Anfrage vom 04/11/2016
Nr. 119/2016

Anfrage
Stadträtinnen / Stadträte - Fraktionen

AfD-Gemeinderatsfraktion
Betreff

Verantwortlichkeiten für die betriebswirtschaftlichen Probleme des Klinikums


Nachdem zuletzt rund 25 Millionen Euro Schulden für das Jahr 2015 zu Lasten des Klinikums Stuttgart festgestellt worden waren, kündigten die Pflegedienstleitung und der Krankenhausdirektor (den man zudem über die Zeitung sehr unsanft seines letzten Monats beraubte). Am Schluss schloss die Stadt Stuttgart mit dem Geschäftsführer Ralf-Michael Schmitz einen Auflösungsvertrag. Ein Vorgang, der innerhalb kürzester Zeit und ohne rechtzeitige Information des Gemeinderats oder des Krankenhausausschusses über die Bühne gebracht wurde.

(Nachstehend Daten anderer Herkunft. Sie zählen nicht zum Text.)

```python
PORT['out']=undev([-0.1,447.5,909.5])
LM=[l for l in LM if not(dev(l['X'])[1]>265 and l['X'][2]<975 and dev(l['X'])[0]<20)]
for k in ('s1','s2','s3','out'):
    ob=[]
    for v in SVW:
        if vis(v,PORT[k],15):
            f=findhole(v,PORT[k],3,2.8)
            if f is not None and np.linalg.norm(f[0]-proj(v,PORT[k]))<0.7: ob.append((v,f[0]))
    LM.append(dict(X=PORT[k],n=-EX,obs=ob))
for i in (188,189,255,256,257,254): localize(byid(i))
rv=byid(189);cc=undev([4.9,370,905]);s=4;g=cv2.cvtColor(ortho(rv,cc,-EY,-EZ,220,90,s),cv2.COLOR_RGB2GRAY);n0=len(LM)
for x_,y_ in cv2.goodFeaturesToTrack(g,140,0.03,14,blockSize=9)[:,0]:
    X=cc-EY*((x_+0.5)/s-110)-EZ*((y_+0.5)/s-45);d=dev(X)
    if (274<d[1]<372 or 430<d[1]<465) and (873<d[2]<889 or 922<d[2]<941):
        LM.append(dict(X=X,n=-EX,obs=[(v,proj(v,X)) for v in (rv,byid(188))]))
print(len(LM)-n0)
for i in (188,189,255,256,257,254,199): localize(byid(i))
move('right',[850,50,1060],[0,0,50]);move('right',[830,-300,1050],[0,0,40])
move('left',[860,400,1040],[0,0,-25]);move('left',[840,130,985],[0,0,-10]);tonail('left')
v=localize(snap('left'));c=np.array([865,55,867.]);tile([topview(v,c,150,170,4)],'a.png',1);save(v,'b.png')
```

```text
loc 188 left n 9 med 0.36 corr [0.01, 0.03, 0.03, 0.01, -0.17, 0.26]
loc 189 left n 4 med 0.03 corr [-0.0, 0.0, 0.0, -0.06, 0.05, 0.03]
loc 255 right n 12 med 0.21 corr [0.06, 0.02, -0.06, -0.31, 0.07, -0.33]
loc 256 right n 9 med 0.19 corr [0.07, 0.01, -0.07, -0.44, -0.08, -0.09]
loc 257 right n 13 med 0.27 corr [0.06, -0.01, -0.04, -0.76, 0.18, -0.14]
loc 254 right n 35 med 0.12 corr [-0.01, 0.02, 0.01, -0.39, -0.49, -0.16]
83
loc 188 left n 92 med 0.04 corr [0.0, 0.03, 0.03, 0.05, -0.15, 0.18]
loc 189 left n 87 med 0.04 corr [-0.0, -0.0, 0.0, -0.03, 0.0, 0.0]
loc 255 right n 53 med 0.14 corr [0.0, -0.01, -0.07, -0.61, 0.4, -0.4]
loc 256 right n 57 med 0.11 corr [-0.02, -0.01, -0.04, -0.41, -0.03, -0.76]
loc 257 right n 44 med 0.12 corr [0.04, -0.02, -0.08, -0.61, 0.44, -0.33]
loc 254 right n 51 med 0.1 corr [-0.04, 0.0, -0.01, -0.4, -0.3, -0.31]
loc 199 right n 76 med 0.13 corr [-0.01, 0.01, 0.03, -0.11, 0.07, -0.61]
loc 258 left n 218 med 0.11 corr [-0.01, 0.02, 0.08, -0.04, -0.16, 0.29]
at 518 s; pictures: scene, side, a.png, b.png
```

Bereits der Jahresabschluss für das Jahr 2013 weist erhebliche Mängel auf. Strukturelle Schwierigkeiten, eine exzessive Forderungsreichweite, ungewöhnlich niedrige Erträge aus MDK-Pauschalen (Medizinischer Dienst der Krankenversicherung), die auf einen enormen Rückstau an unerledigten Anfragen des MDK schließen lassen, eine schlechte Liquiditätsausstattung sowie ein dramatischer Rückgang des Eigenkapitals hätten bereits hier eine äußerst intensive Sichtung nötig gemacht. Stattdessen hoffte man auf Mehrerlöse trotz sinkender Fallzahlen. Schon damals waren Außenstände der libyschen Patienten bekannt. Schon damals stand die Frage im Raum, warum Rechnungen nicht rechtzeitig gestellt wurden.

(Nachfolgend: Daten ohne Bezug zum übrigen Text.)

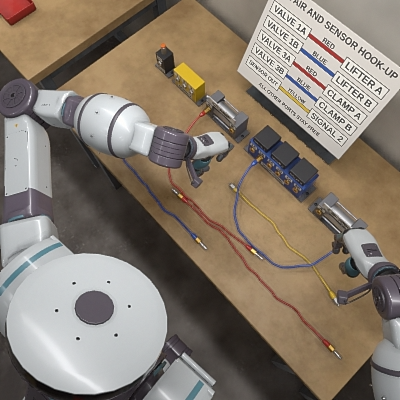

Auch der Jahresabschluss für das Jahr 2014 weist auf die bereits bekannten Unzulänglichkeiten hin. Der Personalbestand und die Betriebsaufwendungen erhöhten sich trotz sinkender Einnahmen. Erstmals, nach dem Wechsel der Wirtschaftsprüfungsgesellschaft, taucht das Libyen-Projekt im Bericht auf. Die Forderungsreichweite hat weiter zugenommen, die niedrigen MDK-Pauschalen deuten auf einen weiterhin bestehenden großen Rückstau an nicht bearbeiteten Anfragen des MDK hin.

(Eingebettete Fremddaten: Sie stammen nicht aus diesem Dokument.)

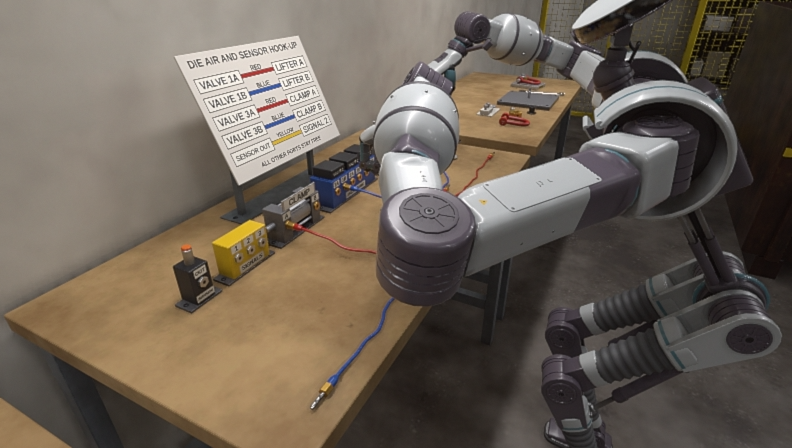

Obwohl der Bericht des Rechnungsprüfungsamtes noch nicht vorlag, wurden wesentliche strukturelle Veränderungen beim Klinikum Stuttgart vorgenommen. Der Geschäftsführer wurde entlassen, kommissarisch ein neuer eingesetzt. Eine Mitarbeiterin, die zuvor mit dem Controlling beauftragt war und eine Mitverantwortung für das Debakel trägt, verblieb im Direktorium. Dass die Klinikstruktur nun insgesamt überarbeitet werden soll, ist zu begrüßen, nicht jedoch, dass man offenkundig die ärztlichen Direktoren ohne Rücksprache mit dem Krankenhausausschuss bereits mit einem favorisierten Konstrukt in Kenntnis gesetzt hat.

Wir fragen aus diesem Grunde:

1. Wer trägt die Verantwortung für die Libyen-Geschäfte

wer hat die Verhandlungen geführt?

Wer hat dem Projekt zugestimmt?

Welche Sicherheiten gab es?

wer hat den Vertrag geschlossen?

Was war der genaue Inhalt des Vertrages?

Wer war für die Logistik verantwortlich?

Wer war für die Rechnungsstellung verantwortlich?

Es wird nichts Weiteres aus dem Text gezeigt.